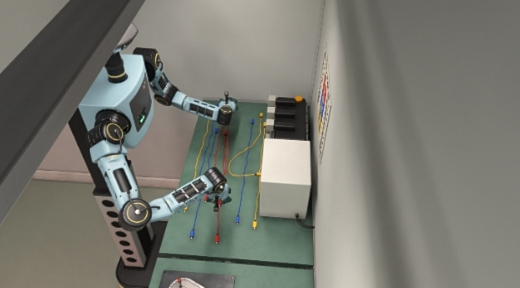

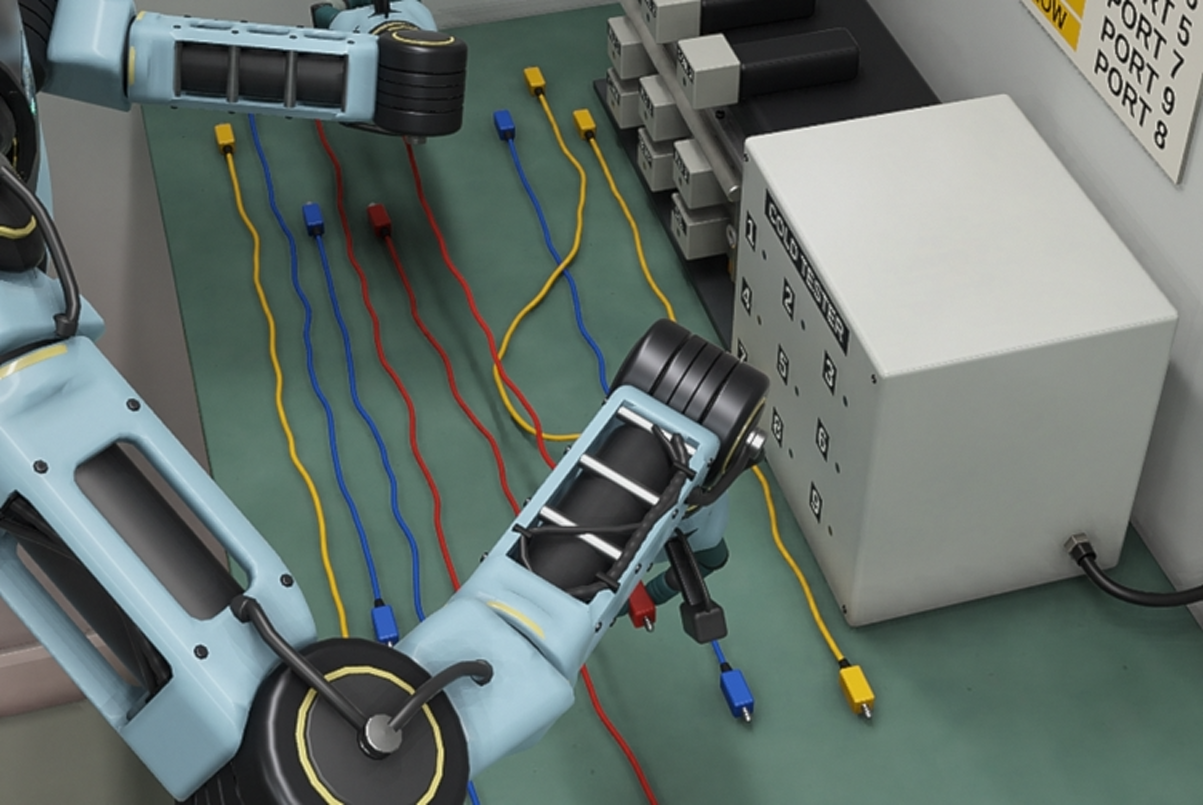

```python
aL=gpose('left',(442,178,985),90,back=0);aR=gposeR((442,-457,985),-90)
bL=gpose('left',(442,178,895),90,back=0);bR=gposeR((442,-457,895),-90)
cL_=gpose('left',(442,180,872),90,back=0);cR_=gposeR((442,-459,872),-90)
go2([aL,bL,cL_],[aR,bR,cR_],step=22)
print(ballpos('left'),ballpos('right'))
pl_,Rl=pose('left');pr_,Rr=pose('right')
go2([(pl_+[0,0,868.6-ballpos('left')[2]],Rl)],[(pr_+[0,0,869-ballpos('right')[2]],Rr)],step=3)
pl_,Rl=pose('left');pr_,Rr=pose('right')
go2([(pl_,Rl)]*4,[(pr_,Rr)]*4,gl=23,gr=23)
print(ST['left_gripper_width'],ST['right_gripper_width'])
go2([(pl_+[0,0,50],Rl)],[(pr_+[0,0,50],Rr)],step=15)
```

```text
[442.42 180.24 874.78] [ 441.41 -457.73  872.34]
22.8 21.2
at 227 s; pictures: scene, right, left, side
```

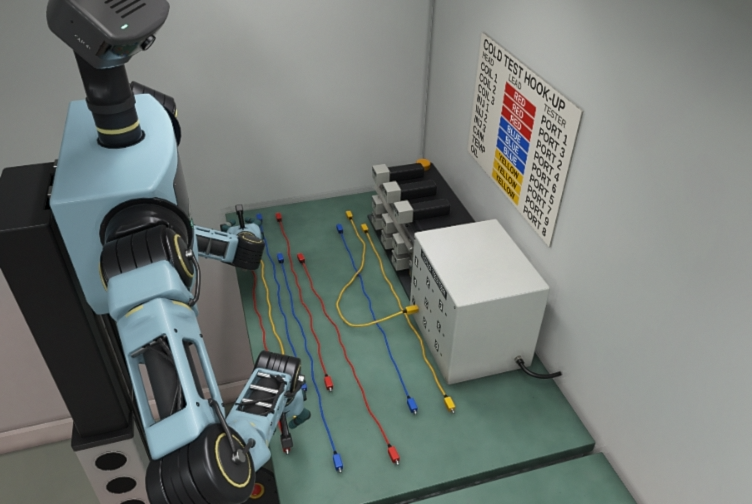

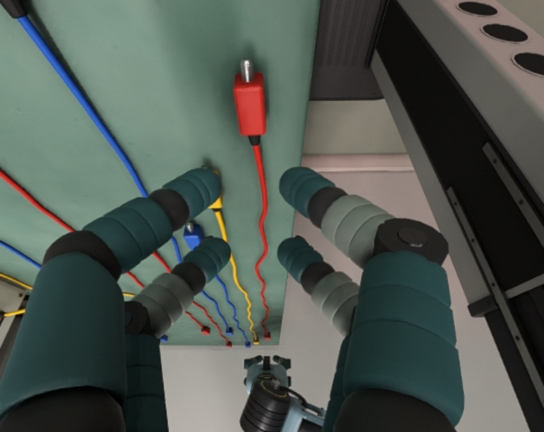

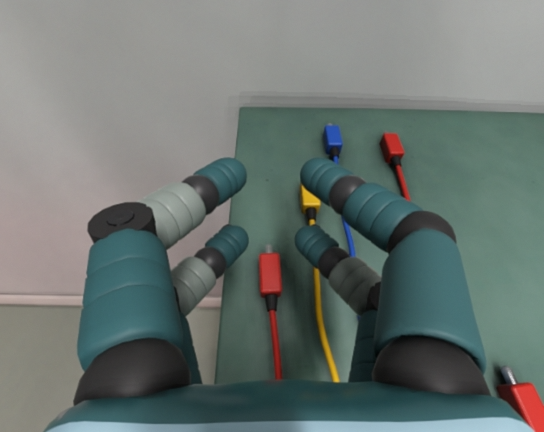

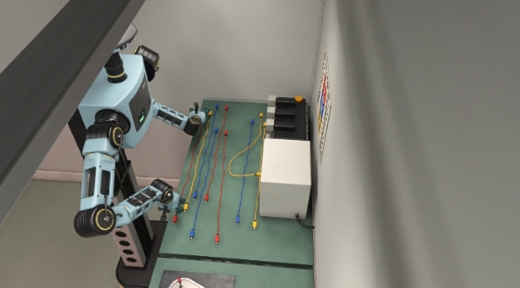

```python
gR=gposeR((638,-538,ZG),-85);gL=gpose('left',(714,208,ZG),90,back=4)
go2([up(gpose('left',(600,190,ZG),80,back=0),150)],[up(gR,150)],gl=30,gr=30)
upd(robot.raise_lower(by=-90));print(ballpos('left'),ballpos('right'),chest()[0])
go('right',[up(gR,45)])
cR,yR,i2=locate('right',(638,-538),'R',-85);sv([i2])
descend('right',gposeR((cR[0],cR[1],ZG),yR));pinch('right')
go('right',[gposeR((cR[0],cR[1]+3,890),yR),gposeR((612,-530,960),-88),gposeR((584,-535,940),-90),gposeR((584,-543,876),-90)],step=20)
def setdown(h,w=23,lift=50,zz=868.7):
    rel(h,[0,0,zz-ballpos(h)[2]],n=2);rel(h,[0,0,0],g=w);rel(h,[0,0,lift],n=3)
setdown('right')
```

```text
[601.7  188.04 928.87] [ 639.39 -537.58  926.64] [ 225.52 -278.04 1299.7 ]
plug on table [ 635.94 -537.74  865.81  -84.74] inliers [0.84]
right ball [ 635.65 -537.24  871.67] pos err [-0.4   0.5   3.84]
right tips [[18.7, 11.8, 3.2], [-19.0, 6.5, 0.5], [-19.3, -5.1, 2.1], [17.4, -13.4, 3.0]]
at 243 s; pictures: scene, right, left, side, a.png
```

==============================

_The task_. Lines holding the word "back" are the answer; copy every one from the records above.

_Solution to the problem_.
aL=gpose('left',(442,178,985),90,back=0);aR=gposeR((442,-457,985),-90)
bL=gpose('left',(442,178,895),90,back=0);bR=gposeR((442,-457,895),-90)
cL_=gpose('left',(442,180,872),90,back=0);cR_=gposeR((442,-459,872),-90)
gR=gposeR((638,-538,ZG),-85);gL=gpose('left',(714,208,ZG),90,back=4)
go2([up(gpose('left',(600,190,ZG),80,back=0),150)],[up(gR,150)],gl=30,gr=30)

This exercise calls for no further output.